The relationship that dates back to 2003 in their first year together on Scott Drew’s staff at Baylor helped turn the situation into a win-win for both sides: K-State didn’t have to eat all of the cost for the Greece trip and was freed up to go to Israel, while WSU was able to take a foreign trip at a discount.

“It worked out well for them with the timing of the trip and it was able to help us in the timing of ours,” Tang told The Eagle. “Paul is my guy. Anything I can do to help Paul, except on the nights that we play each other, I’m willing to.

“I love him and his family and it’s really, really great for our state to have such terrific men leading the programs across the state.”

The timing couldn’t have been better for Mills, who now has 10 extra practices and three exhibition games to work with his new roster in his first year with the Shockers.

It will be the first foreign exhibition tour for WSU since traveling to Canada in 2016. NCAA rules allow for one foreign trip every four years and the Shockers were scheduled for one during the summer of 2020, but the coronavirus pandemic canceled those plans.

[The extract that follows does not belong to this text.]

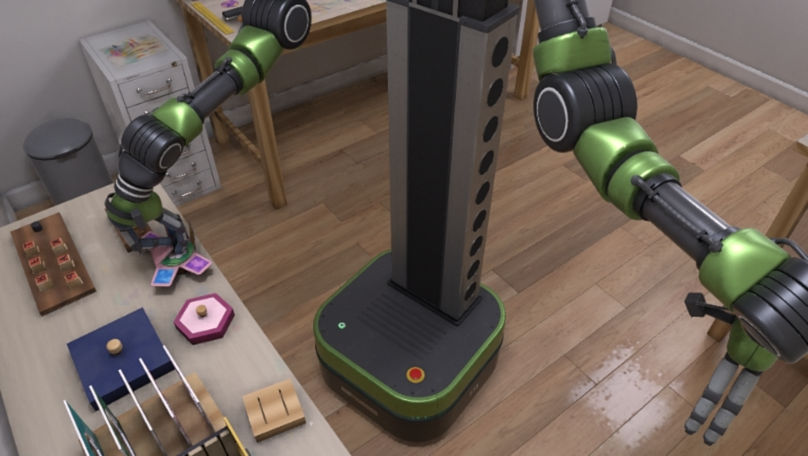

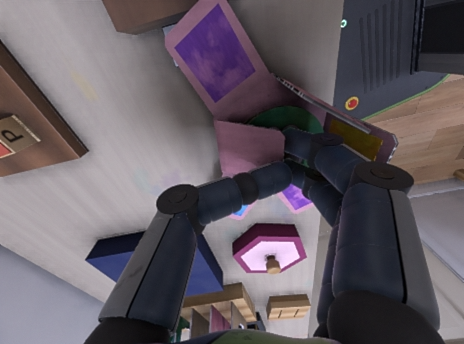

WSU can practice fully as a team 10 times and up to four hours each day, which is not otherwise permitted during the summer, beginning on July 17 in the build-up to the exhibition tour, which is slated from August 1-10. Opponents and dates have yet to be finalized, but WSU is scheduled to make stops in Thessaloniki, Athens, Kalampaka and Corinth.

“Coaches get excited about practice,” Mills said. “Players aren’t as excited about it as we are. To get 10 of them and get four-hour practices, we won’t go four, but to get that much hands-on time with your guys is 100% beneficial.”